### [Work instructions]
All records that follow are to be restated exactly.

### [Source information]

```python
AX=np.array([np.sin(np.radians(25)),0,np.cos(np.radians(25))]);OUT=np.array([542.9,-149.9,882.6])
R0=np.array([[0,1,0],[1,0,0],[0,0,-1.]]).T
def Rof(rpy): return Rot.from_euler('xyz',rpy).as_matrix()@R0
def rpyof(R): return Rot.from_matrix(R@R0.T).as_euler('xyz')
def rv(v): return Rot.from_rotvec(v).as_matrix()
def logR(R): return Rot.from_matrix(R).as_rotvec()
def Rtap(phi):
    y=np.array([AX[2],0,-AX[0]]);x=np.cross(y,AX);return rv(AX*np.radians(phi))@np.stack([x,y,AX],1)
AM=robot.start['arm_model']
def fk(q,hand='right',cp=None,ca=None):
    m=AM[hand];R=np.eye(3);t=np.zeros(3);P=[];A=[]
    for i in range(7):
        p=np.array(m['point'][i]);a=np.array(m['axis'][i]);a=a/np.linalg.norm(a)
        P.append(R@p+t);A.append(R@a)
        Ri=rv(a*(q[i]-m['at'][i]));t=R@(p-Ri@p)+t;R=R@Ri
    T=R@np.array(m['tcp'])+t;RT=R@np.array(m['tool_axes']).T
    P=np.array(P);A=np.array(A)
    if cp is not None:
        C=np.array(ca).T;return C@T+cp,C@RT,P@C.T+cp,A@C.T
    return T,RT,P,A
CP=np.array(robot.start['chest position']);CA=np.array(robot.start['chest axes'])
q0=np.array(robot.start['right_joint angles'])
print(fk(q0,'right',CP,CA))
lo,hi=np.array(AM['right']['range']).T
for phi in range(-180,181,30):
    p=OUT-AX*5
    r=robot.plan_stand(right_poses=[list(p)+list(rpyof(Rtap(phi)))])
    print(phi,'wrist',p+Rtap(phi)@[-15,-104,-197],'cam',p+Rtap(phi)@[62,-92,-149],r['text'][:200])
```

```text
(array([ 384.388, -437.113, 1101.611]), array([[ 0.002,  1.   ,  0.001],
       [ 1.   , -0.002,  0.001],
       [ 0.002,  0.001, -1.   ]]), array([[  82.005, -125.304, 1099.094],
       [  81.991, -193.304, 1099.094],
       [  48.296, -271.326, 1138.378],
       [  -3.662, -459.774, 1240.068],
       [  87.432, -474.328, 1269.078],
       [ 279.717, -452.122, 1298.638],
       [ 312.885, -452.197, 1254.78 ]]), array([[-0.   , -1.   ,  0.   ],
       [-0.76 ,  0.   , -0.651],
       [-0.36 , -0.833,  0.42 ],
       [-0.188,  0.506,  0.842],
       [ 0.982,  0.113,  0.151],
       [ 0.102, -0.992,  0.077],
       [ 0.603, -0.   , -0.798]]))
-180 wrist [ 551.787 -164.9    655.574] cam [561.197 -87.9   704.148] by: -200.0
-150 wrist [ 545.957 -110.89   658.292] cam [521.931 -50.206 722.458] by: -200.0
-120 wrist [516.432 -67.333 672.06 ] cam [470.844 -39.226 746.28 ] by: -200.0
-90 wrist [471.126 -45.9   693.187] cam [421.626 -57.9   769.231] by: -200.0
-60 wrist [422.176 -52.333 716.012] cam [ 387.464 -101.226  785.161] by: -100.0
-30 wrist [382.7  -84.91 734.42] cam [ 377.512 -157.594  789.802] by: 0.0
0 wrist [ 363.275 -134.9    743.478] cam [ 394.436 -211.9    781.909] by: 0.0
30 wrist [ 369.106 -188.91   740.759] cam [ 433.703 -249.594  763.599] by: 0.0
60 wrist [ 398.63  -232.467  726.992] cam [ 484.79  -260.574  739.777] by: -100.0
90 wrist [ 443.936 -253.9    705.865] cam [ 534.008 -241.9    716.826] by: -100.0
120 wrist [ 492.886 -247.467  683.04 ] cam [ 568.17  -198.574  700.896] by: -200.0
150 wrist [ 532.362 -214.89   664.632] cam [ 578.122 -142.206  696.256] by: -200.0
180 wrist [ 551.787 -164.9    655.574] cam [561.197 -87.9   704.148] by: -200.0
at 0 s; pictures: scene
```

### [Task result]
```python
AX=np.array([np.sin(np.radians(25)),0,np.cos(np.radians(25))]);OUT=np.array([542.9,-149.9,882.6])
R0=np.array([[0,1,0],[1,0,0],[0,0,-1.]]).T
def Rof(rpy): return Rot.from_euler('xyz',rpy).as_matrix()@R0
def rpyof(R): return Rot.from_matrix(R@R0.T).as_euler('xyz')
def rv(v): return Rot.from_rotvec(v).as_matrix()
def logR(R): return Rot.from_matrix(R).as_rotvec()
def Rtap(phi):
    y=np.array([AX[2],0,-AX[0]]);x=np.cross(y,AX);return rv(AX*np.radians(phi))@np.stack([x,y,AX],1)
AM=robot.start['arm_model']
def fk(q,hand='right',cp=None,ca=None):
    m=AM[hand];R=np.eye(3);t=np.zeros(3);P=[];A=[]
    for i in range(7):
        p=np.array(m['point'][i]);a=np.array(m['axis'][i]);a=a/np.linalg.norm(a)
        P.append(R@p+t);A.append(R@a)
        Ri=rv(a*(q[i]-m['at'][i]));t=R@(p-Ri@p)+t;R=R@Ri
    T=R@np.array(m['tcp'])+t;RT=R@np.array(m['tool_axes']).T
    P=np.array(P);A=np.array(A)
    if cp is not None:
        C=np.array(ca).T;return C@T+cp,C@RT,P@C.T+cp,A@C.T
    return T,RT,P,A
CP=np.array(robot.start['chest position']);CA=np.array(robot.start['chest axes'])
q0=np.array(robot.start['right_joint angles'])
print(fk(q0,'right',CP,CA))
lo,hi=np.array(AM['right']['range']).T
for phi in range(-180,181,30):
    p=OUT-AX*5
    r=robot.plan_stand(right_poses=[list(p)+list(rpyof(Rtap(phi)))])
    print(phi,'wrist',p+Rtap(phi)@[-15,-104,-197],'cam',p+Rtap(phi)@[62,-92,-149],r['text'][:200])
```

```text
(array([ 384.388, -437.113, 1101.611]), array([[ 0.002,  1.   ,  0.001],
       [ 1.   , -0.002,  0.001],
       [ 0.002,  0.001, -1.   ]]), array([[  82.005, -125.304, 1099.094],
       [  81.991, -193.304, 1099.094],
       [  48.296, -271.326, 1138.378],
       [  -3.662, -459.774, 1240.068],
       [  87.432, -474.328, 1269.078],
       [ 279.717, -452.122, 1298.638],
       [ 312.885, -452.197, 1254.78 ]]), array([[-0.   , -1.   ,  0.   ],
       [-0.76 ,  0.   , -0.651],
       [-0.36 , -0.833,  0.42 ],
       [-0.188,  0.506,  0.842],
       [ 0.982,  0.113,  0.151],
       [ 0.102, -0.992,  0.077],
       [ 0.603, -0.   , -0.798]]))
-180 wrist [ 551.787 -164.9    655.574] cam [561.197 -87.9   704.148] by: -200.0
-150 wrist [ 545.957 -110.89   658.292] cam [521.931 -50.206 722.458] by: -200.0
-120 wrist [516.432 -67.333 672.06 ] cam [470.844 -39.226 746.28 ] by: -200.0
-90 wrist [471.126 -45.9   693.187] cam [421.626 -57.9   769.231] by: -200.0
-60 wrist [422.176 -52.333 716.012] cam [ 387.464 -101.226  785.161] by: -100.0
-30 wrist [382.7  -84.91 734.42] cam [ 377.512 -157.594  789.802] by: 0.0
0 wrist [ 363.275 -134.9    743.478] cam [ 394.436 -211.9    781.909] by: 0.0
30 wrist [ 369.106 -188.91   740.759] cam [ 433.703 -249.594  763.599] by: 0.0
60 wrist [ 398.63  -232.467  726.992] cam [ 484.79  -260.574  739.777] by: -100.0
90 wrist [ 443.936 -253.9    705.865] cam [ 534.008 -241.9    716.826] by: -100.0
120 wrist [ 492.886 -247.467  683.04 ] cam [ 568.17  -198.574  700.896] by: -200.0
150 wrist [ 532.362 -214.89   664.632] cam [ 578.122 -142.206  696.256] by: -200.0
180 wrist [ 551.787 -164.9    655.574] cam [561.197 -87.9   704.148] by: -200.0
at 0 s; pictures: scene
```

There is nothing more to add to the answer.